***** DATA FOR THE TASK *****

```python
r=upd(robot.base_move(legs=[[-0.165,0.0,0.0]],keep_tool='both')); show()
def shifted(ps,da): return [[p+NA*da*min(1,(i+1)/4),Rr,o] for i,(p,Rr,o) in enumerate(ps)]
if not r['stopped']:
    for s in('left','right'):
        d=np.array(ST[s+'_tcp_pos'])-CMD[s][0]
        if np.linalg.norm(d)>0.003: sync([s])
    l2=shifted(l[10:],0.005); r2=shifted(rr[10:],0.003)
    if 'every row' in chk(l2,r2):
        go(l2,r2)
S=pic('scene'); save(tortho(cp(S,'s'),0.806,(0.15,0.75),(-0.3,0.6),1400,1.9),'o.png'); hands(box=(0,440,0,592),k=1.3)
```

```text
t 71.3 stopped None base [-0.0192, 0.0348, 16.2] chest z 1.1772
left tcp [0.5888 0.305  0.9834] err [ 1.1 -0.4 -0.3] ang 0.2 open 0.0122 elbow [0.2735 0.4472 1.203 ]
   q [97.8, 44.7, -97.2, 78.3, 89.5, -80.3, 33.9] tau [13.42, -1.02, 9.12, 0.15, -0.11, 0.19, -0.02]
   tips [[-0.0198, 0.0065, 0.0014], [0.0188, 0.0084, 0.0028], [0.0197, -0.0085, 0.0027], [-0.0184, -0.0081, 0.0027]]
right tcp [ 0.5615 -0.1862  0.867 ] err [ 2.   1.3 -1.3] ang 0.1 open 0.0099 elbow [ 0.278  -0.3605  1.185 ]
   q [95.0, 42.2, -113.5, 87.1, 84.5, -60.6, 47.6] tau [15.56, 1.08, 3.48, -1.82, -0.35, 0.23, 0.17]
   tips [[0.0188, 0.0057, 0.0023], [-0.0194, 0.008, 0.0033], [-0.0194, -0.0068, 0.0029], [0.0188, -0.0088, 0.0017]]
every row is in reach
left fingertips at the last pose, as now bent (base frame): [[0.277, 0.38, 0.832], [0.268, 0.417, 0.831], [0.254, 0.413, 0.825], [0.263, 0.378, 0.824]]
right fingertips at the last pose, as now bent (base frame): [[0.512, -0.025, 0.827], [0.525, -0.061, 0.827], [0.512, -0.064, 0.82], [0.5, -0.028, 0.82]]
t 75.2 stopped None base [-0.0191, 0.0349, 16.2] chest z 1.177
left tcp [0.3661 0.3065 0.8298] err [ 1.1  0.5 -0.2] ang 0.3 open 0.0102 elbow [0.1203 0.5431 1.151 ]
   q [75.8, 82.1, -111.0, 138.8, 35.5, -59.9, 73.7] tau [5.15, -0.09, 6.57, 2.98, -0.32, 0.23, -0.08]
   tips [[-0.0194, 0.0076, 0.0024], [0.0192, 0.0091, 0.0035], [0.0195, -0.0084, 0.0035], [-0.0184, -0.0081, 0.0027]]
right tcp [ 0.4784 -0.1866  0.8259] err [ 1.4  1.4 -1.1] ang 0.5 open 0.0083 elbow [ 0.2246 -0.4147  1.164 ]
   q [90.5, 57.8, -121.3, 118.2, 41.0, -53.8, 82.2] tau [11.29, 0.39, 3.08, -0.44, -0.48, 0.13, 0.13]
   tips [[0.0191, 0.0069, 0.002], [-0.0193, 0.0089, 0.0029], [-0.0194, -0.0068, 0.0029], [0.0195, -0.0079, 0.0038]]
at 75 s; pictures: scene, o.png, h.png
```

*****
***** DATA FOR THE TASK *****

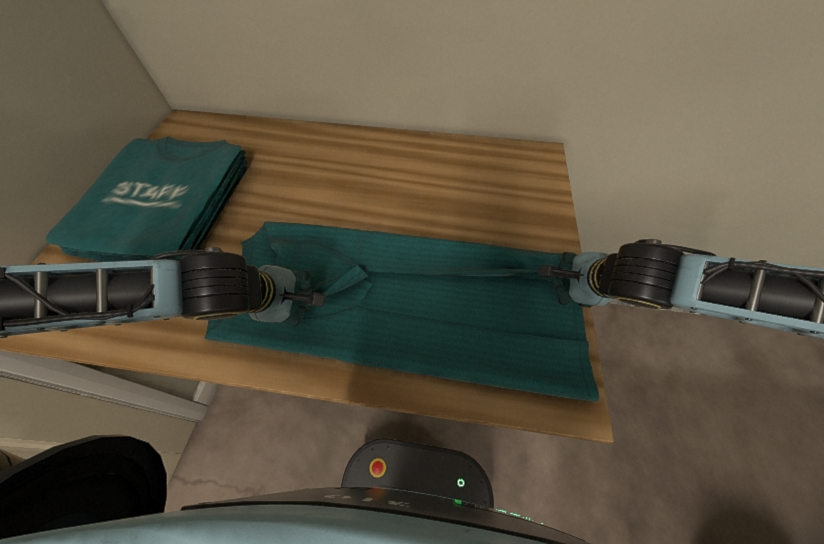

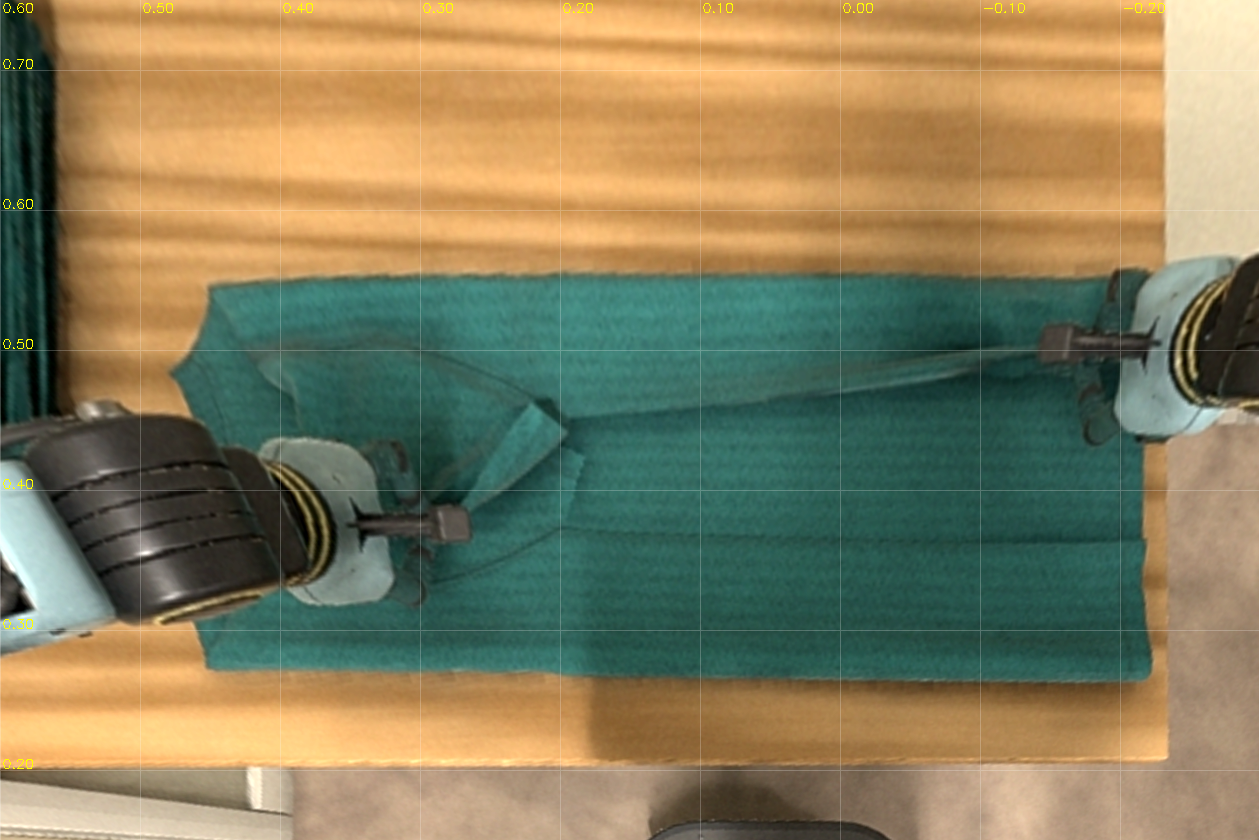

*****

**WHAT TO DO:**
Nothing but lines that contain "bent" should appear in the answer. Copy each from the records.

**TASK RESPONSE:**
left fingertips at the last pose, as now bent (base frame): [[0.277, 0.38, 0.832], [0.268, 0.417, 0.831], [0.254, 0.413, 0.825], [0.263, 0.378, 0.824]]
right fingertips at the last pose, as now bent (base frame): [[0.512, -0.025, 0.827], [0.525, -0.061, 0.827], [0.512, -0.064, 0.82], [0.5, -0.028, 0.82]]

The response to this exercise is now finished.